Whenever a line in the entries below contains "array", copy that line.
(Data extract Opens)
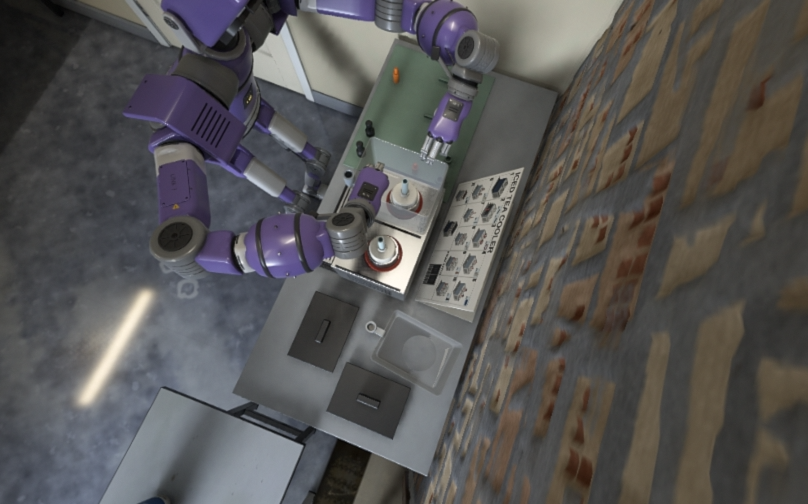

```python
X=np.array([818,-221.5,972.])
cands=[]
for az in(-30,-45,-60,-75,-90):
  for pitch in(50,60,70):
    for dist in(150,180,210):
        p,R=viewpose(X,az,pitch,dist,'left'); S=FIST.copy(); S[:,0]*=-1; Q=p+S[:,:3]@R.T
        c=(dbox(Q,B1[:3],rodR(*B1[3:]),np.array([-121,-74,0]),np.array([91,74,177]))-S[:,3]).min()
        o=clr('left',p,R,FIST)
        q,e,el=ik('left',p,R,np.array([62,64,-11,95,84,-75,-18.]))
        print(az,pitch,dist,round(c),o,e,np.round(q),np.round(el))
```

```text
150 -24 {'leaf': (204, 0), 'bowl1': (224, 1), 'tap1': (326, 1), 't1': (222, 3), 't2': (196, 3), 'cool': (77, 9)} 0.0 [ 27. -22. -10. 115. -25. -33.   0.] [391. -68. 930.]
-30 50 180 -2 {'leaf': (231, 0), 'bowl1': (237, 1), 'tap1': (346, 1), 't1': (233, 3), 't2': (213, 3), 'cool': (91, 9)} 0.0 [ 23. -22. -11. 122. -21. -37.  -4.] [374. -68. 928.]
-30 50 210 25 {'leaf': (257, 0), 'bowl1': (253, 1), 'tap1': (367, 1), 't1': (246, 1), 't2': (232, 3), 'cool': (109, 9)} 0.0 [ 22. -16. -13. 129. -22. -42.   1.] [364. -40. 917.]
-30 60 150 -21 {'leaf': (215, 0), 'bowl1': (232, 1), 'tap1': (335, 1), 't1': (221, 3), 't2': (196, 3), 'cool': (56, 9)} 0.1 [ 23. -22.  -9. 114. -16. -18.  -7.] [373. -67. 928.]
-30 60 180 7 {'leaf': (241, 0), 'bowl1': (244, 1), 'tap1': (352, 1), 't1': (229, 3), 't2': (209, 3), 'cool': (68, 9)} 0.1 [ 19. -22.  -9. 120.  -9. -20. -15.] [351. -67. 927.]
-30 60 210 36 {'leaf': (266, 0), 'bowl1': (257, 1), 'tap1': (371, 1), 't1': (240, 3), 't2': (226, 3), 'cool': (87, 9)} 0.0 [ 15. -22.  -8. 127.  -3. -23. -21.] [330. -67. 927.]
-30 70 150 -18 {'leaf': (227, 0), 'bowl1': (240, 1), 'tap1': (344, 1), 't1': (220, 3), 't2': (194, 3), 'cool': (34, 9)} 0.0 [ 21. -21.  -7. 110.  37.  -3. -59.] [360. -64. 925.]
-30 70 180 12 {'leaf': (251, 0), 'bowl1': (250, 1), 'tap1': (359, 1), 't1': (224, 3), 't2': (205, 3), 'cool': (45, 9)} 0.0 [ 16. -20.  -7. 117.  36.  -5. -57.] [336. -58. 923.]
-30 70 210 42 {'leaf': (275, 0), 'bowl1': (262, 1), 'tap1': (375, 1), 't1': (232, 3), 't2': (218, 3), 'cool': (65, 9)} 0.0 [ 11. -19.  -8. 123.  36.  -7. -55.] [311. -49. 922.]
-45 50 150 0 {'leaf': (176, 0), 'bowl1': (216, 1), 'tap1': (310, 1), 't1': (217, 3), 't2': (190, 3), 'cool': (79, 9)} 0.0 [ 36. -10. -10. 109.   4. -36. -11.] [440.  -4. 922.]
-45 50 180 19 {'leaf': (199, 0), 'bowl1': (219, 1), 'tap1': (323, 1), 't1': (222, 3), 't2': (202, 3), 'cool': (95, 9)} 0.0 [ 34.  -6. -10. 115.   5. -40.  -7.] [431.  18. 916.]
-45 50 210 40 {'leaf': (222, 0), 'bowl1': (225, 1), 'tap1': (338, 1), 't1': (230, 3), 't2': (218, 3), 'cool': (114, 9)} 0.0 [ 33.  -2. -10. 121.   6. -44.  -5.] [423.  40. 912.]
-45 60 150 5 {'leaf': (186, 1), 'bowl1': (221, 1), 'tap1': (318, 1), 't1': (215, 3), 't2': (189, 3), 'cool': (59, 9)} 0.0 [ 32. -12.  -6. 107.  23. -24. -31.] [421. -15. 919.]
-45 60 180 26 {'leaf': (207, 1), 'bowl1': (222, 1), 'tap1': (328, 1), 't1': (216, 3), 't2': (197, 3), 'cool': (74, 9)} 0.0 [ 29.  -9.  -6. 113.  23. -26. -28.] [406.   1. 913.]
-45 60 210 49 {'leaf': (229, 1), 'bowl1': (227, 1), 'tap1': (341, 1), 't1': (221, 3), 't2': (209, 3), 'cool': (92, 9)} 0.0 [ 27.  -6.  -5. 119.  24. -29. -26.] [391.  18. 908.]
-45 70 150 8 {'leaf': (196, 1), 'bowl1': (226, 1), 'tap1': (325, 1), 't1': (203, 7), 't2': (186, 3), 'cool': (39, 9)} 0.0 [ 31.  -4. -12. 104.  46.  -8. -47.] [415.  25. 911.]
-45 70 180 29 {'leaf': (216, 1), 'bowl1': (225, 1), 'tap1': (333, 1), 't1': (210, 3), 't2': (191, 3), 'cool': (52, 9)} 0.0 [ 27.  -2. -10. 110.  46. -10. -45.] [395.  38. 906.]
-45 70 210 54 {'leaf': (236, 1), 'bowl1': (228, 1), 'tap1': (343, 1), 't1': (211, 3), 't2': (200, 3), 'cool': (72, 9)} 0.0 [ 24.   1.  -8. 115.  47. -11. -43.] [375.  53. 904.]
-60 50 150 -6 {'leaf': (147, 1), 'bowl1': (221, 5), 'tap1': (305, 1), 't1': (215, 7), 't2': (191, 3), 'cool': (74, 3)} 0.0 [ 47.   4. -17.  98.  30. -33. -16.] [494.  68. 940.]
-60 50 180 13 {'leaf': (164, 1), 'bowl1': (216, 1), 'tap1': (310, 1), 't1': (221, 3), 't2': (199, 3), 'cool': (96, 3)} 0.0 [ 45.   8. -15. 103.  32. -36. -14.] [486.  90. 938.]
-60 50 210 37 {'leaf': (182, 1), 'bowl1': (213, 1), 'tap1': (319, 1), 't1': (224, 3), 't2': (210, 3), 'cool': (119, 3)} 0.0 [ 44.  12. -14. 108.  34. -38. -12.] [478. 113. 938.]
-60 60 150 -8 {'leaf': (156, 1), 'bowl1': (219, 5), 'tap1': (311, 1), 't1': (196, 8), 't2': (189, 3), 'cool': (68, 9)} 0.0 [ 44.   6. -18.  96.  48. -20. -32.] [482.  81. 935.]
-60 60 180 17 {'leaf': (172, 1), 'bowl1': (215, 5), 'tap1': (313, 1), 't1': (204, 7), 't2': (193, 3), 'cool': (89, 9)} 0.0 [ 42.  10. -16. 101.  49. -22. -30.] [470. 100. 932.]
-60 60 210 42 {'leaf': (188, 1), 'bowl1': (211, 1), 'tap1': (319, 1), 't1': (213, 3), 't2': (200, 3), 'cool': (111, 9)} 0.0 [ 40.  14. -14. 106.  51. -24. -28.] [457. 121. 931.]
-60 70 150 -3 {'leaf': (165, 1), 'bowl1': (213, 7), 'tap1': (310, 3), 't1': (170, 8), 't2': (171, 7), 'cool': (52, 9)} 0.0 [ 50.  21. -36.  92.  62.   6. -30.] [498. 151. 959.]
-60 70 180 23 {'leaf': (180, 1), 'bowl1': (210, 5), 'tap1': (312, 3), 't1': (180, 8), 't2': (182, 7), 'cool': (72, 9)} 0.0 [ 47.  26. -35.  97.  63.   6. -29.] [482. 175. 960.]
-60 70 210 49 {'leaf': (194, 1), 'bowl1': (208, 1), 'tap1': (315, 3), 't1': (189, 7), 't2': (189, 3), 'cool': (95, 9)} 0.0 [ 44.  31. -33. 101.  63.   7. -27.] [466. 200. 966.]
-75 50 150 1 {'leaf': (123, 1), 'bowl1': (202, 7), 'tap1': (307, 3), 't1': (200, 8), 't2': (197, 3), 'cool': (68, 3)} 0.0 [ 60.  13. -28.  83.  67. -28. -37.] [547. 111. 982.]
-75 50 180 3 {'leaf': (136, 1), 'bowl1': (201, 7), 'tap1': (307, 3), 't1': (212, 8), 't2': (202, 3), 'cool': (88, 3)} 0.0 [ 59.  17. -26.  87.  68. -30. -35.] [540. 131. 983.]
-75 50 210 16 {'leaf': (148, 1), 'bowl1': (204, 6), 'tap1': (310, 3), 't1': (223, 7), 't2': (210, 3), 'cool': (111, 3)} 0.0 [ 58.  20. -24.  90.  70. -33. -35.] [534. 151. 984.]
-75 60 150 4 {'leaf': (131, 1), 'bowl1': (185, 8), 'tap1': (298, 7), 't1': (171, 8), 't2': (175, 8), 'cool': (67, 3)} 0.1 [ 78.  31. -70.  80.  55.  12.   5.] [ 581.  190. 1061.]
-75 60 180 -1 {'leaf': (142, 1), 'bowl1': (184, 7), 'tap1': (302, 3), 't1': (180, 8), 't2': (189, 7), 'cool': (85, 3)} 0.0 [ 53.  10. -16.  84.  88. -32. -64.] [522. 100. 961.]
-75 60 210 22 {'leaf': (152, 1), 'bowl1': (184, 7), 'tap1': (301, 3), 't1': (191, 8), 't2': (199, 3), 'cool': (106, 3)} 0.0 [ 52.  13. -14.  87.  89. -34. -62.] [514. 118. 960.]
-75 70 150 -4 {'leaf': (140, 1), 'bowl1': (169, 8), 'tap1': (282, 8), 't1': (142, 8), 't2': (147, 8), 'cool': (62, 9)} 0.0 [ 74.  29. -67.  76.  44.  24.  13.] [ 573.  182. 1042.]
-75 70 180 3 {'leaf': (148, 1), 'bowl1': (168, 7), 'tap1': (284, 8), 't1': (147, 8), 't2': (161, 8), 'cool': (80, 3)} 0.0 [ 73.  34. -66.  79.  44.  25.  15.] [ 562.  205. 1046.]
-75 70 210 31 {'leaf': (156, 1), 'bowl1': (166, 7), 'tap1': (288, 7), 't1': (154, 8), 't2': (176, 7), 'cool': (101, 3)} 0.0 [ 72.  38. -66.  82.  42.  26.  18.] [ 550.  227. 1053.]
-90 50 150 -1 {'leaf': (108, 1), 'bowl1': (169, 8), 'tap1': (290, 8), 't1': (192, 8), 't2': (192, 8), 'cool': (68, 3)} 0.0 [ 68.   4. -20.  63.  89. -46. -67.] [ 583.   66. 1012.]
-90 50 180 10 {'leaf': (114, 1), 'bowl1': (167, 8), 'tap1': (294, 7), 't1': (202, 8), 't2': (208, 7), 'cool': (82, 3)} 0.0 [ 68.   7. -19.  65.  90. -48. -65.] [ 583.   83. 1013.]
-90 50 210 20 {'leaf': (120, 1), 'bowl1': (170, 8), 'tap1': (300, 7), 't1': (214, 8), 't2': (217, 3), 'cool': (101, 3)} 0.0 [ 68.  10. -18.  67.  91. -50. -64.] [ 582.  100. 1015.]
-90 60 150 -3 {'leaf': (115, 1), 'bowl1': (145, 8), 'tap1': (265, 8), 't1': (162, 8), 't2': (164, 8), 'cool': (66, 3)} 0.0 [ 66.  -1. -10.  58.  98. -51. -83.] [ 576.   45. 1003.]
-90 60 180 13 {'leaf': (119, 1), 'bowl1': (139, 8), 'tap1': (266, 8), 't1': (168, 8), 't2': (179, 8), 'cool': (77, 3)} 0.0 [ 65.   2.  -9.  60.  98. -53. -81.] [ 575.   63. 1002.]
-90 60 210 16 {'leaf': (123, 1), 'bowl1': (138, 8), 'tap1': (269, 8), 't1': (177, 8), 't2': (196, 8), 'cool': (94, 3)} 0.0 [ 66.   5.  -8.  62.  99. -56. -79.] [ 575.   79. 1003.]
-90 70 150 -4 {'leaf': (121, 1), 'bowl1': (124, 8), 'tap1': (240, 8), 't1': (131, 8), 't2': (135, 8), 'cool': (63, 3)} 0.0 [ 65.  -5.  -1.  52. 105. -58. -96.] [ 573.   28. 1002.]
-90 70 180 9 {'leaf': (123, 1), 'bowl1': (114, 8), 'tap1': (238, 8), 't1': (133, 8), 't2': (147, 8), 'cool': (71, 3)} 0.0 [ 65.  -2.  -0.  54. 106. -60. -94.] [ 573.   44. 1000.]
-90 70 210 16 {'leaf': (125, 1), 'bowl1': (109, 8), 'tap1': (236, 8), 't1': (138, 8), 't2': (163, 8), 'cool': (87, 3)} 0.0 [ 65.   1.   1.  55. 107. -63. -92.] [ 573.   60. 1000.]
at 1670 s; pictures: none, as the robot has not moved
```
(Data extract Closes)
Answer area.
X=np.array([818,-221.5,972.])
        c=(dbox(Q,B1[:3],rodR(*B1[3:]),np.array([-121,-74,0]),np.array([91,74,177]))-S[:,3]).min()
        q,e,el=ik('left',p,R,np.array([62,64,-11,95,84,-75,-18.]))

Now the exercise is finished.